Je n'eus jamais ni présence d'esprit, ni facilité de parler; mais, depuis mes malheurs, ma langue et ma tête se sont de plus en plus embarrassées: l'idée et le mot propre m'échappent également, et rien n'exige un meilleur discernement et un choix d'expressions plus juste que les propos qu'on tient aux enfans. Ce qui augmente encore en moi cet embarras est l'attention des écoutans, les interprétations et le poids qu'ils donnent à tout ce qui part d'un homme qui, ayant écrit expressément pour les enfans, est supposé ne devoir leur parler que par oracles: cette gêne extrême, et l'inaptitude que je me sens, me trouble, me déconcerte, et je serois bien plus à mon aise devant un monarque d'Asie que devant un bambin qu'il faut faire babiller.

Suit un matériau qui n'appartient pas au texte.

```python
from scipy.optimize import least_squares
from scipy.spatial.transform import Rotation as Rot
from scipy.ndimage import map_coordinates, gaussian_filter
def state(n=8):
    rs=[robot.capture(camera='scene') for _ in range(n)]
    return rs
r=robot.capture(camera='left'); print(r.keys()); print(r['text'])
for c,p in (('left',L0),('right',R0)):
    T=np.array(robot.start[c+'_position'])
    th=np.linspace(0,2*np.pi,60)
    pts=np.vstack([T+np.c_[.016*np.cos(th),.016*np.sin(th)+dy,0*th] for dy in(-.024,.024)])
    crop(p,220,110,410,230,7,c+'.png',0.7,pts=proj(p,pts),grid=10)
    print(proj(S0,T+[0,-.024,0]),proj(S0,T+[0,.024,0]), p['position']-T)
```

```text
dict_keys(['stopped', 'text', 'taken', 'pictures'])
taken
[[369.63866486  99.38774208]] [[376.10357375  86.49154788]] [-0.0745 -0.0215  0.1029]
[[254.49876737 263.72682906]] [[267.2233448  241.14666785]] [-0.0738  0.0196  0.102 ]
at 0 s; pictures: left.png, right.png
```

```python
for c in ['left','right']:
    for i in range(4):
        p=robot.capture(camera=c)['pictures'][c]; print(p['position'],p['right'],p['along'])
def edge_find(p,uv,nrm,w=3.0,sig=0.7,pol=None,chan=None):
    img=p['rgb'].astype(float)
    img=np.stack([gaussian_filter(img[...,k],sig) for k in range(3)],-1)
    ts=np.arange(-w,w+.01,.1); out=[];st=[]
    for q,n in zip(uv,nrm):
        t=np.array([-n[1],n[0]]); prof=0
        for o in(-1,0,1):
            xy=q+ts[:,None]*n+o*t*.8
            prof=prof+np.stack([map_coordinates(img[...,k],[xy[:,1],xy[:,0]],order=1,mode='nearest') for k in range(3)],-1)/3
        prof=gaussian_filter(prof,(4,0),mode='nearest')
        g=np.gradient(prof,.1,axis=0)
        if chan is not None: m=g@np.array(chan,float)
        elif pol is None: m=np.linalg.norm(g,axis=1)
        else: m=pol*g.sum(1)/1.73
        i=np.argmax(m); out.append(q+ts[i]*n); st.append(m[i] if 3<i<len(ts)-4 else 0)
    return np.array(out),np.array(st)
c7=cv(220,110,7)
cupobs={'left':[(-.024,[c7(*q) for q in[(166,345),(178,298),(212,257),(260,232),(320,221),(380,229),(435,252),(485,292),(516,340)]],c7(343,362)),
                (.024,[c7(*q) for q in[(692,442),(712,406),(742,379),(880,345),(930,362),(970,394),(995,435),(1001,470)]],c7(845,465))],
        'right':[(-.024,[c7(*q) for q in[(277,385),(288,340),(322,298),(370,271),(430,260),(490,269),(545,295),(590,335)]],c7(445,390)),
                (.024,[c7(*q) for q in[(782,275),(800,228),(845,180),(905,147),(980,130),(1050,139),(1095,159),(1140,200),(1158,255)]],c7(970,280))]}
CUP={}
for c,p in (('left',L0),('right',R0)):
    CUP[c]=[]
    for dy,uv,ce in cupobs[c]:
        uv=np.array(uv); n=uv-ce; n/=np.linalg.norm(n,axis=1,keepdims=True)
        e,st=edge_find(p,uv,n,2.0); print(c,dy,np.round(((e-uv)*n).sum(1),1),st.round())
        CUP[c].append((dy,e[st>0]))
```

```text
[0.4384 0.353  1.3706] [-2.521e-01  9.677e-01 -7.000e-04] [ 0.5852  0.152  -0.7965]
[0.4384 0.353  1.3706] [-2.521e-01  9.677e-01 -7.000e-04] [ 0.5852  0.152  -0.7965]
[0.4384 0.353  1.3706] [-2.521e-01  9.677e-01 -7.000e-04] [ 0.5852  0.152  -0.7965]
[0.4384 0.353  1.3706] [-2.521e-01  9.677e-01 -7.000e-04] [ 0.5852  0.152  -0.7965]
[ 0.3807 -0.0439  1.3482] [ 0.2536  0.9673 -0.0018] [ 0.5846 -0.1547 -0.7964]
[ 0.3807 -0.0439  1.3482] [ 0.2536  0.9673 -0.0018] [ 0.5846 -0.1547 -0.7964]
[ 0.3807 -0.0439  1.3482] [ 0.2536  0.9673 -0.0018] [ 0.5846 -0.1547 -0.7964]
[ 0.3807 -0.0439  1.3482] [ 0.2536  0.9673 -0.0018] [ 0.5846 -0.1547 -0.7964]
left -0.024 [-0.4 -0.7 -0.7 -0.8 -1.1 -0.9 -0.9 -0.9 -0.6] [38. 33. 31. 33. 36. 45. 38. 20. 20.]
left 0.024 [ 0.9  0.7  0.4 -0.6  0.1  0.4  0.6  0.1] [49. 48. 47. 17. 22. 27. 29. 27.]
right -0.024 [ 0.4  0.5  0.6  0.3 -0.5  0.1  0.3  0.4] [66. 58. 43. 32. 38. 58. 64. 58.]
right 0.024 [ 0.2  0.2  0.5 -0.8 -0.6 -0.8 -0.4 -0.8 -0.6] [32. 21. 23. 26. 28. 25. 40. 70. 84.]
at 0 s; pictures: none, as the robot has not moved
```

Un autre inconvénient me tient maintenant plus éloigné d'eux, et, depuis mes malheurs, je les vois toujours avec le même plaisir, mais je n'ai plus avec eux la même familiarité. Les enfans n'aiment pas la vieillesse: l'aspect de la nature défaillante est hideux à leurs yeux; leur répugnance que j'aperçois me navre, et j'aime mieux m'abstenir de les caresser que de leur donner de la gêne ou du dégoût. Ce motif, qui n'agit que sur les âmes vraiment aimantes, est nul pour tous nos docteurs et doctoresses. Mme Geoffrin s'embarrassoit fort peu que les enfans eussent du plaisir avec elle pourvu qu'elle en eût avec eux; mais, pour moi, ce plaisir est pis que nul; il est négatif quand il n'est pas partagé; et je ne suis plus dans la situation ni dans l'âge où je voyois le petit cœur d'un enfant s'épanouir avec le mien. Si cela pouvoit m'arriver encore, ce plaisir, devenu plus rare, n'en seroit pour moi que plus vif: je l'éprouvois bien l'autre matin par celui que je prenois à caresser les petits du Soussoi, non seulement parce que la bonne qui les conduisoit ne m'en imposoit pas beaucoup et que je sentois moins le besoin de m'écouter devant elle, mais encore parce que l'air jovial avec lequel ils m'abordèrent ne les quitta point, et qu'ils ne parurent ni se déplaire ni s'ennuyer de moi.